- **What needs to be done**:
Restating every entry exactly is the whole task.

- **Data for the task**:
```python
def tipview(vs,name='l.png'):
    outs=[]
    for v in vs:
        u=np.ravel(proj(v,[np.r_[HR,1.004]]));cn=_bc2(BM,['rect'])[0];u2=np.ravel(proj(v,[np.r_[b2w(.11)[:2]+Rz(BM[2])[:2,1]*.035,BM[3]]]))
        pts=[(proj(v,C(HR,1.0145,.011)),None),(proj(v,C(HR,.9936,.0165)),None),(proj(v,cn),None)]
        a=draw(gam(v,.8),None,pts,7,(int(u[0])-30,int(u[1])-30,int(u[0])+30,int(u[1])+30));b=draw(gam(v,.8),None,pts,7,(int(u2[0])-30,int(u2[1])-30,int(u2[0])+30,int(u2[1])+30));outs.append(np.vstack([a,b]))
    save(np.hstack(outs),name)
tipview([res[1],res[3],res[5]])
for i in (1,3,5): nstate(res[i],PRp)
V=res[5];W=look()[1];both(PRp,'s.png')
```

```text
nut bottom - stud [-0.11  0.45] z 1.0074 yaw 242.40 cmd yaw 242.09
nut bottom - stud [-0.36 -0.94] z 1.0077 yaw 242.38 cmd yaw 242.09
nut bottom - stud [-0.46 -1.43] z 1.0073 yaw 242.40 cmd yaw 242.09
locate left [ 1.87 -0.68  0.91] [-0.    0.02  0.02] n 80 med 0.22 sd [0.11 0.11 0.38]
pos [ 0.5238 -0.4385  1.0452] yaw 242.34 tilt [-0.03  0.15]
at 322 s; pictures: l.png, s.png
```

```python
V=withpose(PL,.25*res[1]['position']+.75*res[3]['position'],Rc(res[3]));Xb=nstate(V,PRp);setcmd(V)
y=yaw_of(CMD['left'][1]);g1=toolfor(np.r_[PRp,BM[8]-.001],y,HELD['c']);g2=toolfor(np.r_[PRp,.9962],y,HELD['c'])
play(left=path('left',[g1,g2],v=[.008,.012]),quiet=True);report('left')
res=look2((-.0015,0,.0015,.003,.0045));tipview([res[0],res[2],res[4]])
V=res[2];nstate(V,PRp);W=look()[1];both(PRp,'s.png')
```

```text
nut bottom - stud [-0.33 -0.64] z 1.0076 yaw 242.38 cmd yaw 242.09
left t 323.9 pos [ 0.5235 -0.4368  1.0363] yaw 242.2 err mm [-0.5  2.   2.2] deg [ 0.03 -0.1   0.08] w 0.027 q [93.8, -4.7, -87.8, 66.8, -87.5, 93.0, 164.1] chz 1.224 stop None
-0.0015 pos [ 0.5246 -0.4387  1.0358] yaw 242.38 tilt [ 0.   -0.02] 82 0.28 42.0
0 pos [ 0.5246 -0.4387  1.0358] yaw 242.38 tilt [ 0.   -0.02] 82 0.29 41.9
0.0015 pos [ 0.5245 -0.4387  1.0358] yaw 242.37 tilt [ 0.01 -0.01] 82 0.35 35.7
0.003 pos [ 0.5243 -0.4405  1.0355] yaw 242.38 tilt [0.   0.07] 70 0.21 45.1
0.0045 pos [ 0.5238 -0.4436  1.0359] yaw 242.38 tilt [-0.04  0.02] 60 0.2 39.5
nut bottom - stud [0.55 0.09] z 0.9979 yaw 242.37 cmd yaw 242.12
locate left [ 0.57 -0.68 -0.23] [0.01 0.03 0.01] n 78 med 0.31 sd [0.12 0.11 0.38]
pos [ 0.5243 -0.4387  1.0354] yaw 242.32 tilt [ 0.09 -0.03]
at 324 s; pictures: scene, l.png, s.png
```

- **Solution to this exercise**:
```python
def tipview(vs,name='l.png'):
    outs=[]
    for v in vs:
        u=np.ravel(proj(v,[np.r_[HR,1.004]]));cn=_bc2(BM,['rect'])[0];u2=np.ravel(proj(v,[np.r_[b2w(.11)[:2]+Rz(BM[2])[:2,1]*.035,BM[3]]]))
        pts=[(proj(v,C(HR,1.0145,.011)),None),(proj(v,C(HR,.9936,.0165)),None),(proj(v,cn),None)]
        a=draw(gam(v,.8),None,pts,7,(int(u[0])-30,int(u[1])-30,int(u[0])+30,int(u[1])+30));b=draw(gam(v,.8),None,pts,7,(int(u2[0])-30,int(u2[1])-30,int(u2[0])+30,int(u2[1])+30));outs.append(np.vstack([a,b]))
    save(np.hstack(outs),name)
tipview([res[1],res[3],res[5]])
for i in (1,3,5): nstate(res[i],PRp)
V=res[5];W=look()[1];both(PRp,'s.png')
```

```text
nut bottom - stud [-0.11  0.45] z 1.0074 yaw 242.40 cmd yaw 242.09
nut bottom - stud [-0.36 -0.94] z 1.0077 yaw 242.38 cmd yaw 242.09
nut bottom - stud [-0.46 -1.43] z 1.0073 yaw 242.40 cmd yaw 242.09
locate left [ 1.87 -0.68  0.91] [-0.    0.02  0.02] n 80 med 0.22 sd [0.11 0.11 0.38]
pos [ 0.5238 -0.4385  1.0452] yaw 242.34 tilt [-0.03  0.15]
at 322 s; pictures: l.png, s.png
```

```python
V=withpose(PL,.25*res[1]['position']+.75*res[3]['position'],Rc(res[3]));Xb=nstate(V,PRp);setcmd(V)
y=yaw_of(CMD['left'][1]);g1=toolfor(np.r_[PRp,BM[8]-.001],y,HELD['c']);g2=toolfor(np.r_[PRp,.9962],y,HELD['c'])
play(left=path('left',[g1,g2],v=[.008,.012]),quiet=True);report('left')
res=look2((-.0015,0,.0015,.003,.0045));tipview([res[0],res[2],res[4]])
V=res[2];nstate(V,PRp);W=look()[1];both(PRp,'s.png')
```

```text
nut bottom - stud [-0.33 -0.64] z 1.0076 yaw 242.38 cmd yaw 242.09
left t 323.9 pos [ 0.5235 -0.4368  1.0363] yaw 242.2 err mm [-0.5  2.   2.2] deg [ 0.03 -0.1   0.08] w 0.027 q [93.8, -4.7, -87.8, 66.8, -87.5, 93.0, 164.1] chz 1.224 stop None
-0.0015 pos [ 0.5246 -0.4387  1.0358] yaw 242.38 tilt [ 0.   -0.02] 82 0.28 42.0
0 pos [ 0.5246 -0.4387  1.0358] yaw 242.38 tilt [ 0.   -0.02] 82 0.29 41.9
0.0015 pos [ 0.5245 -0.4387  1.0358] yaw 242.37 tilt [ 0.01 -0.01] 82 0.35 35.7
0.003 pos [ 0.5243 -0.4405  1.0355] yaw 242.38 tilt [0.   0.07] 70 0.21 45.1
0.0045 pos [ 0.5238 -0.4436  1.0359] yaw 242.38 tilt [-0.04  0.02] 60 0.2 39.5
nut bottom - stud [0.55 0.09] z 0.9979 yaw 242.37 cmd yaw 242.12
locate left [ 0.57 -0.68 -0.23] [0.01 0.03 0.01] n 78 med 0.31 sd [0.12 0.11 0.38]
pos [ 0.5243 -0.4387  1.0354] yaw 242.32 tilt [ 0.09 -0.03]
at 324 s; pictures: scene, l.png, s.png
```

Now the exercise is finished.